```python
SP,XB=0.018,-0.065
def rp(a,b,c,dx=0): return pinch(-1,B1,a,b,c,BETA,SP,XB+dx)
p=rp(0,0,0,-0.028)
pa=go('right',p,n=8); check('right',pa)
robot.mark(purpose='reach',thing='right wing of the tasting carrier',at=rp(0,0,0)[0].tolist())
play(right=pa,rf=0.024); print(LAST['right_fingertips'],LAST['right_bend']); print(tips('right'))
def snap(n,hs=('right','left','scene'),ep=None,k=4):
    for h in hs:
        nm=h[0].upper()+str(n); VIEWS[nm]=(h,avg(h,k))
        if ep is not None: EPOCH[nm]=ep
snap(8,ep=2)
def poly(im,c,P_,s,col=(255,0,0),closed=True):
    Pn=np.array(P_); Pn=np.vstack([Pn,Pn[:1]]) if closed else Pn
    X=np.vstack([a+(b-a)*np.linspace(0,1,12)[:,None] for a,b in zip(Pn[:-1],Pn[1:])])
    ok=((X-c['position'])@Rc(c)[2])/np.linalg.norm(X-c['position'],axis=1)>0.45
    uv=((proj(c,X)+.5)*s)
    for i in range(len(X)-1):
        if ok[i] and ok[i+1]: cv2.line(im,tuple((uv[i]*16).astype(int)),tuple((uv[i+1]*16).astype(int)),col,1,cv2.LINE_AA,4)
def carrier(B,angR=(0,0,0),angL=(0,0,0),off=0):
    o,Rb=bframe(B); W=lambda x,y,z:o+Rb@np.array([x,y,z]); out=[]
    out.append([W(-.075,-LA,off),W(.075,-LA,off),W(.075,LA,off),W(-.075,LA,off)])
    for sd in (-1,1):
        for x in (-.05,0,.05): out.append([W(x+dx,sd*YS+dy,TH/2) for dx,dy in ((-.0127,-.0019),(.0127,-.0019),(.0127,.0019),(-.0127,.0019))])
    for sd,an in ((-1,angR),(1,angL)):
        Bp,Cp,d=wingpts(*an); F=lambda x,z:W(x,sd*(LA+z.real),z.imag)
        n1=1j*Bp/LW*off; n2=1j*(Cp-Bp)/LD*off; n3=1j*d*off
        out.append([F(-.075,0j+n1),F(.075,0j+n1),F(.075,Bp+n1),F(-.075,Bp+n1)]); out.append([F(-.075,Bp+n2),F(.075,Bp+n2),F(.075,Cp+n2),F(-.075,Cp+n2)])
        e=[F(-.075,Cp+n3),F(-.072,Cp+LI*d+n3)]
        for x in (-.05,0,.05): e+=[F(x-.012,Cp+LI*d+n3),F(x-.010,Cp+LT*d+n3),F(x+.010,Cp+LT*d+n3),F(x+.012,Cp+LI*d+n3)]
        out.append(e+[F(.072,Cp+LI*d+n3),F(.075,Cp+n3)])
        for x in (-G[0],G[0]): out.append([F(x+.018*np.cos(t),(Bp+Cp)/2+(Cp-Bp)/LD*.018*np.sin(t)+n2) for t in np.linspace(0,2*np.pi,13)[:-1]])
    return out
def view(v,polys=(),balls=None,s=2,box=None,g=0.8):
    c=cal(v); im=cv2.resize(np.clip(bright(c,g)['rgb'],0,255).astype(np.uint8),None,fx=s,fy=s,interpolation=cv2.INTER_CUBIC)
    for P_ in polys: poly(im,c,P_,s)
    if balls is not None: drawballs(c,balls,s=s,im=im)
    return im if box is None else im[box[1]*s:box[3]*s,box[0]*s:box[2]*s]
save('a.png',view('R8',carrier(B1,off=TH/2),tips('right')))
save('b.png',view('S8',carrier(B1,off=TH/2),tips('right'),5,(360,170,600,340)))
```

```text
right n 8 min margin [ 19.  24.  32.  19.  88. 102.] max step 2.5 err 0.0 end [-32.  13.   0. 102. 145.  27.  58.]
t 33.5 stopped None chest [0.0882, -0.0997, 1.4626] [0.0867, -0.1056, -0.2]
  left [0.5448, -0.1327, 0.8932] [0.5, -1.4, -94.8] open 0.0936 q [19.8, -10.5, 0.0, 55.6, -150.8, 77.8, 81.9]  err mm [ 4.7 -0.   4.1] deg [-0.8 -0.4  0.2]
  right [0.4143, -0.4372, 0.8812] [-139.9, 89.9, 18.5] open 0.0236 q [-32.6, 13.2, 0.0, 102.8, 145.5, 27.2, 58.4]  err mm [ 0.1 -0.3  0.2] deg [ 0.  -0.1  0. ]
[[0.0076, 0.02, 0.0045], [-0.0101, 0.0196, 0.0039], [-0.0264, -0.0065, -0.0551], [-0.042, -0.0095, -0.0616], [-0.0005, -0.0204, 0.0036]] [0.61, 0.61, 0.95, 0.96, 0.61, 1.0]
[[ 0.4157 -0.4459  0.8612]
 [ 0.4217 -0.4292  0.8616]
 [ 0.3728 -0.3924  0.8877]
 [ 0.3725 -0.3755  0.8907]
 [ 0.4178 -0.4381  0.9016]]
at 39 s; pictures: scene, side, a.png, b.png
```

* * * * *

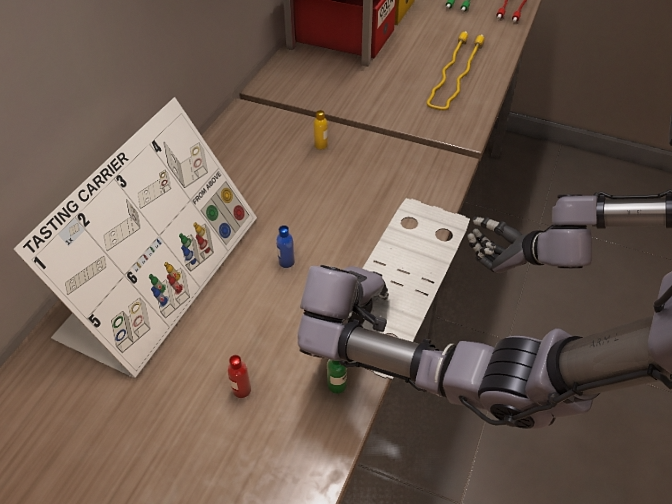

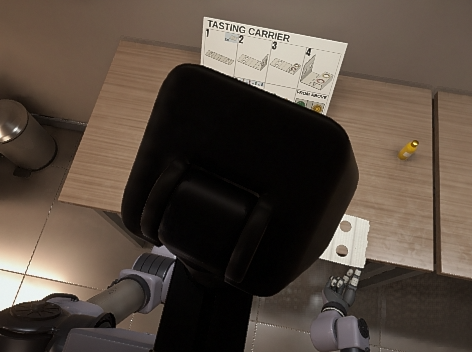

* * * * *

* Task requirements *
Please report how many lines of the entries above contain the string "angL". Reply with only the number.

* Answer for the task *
2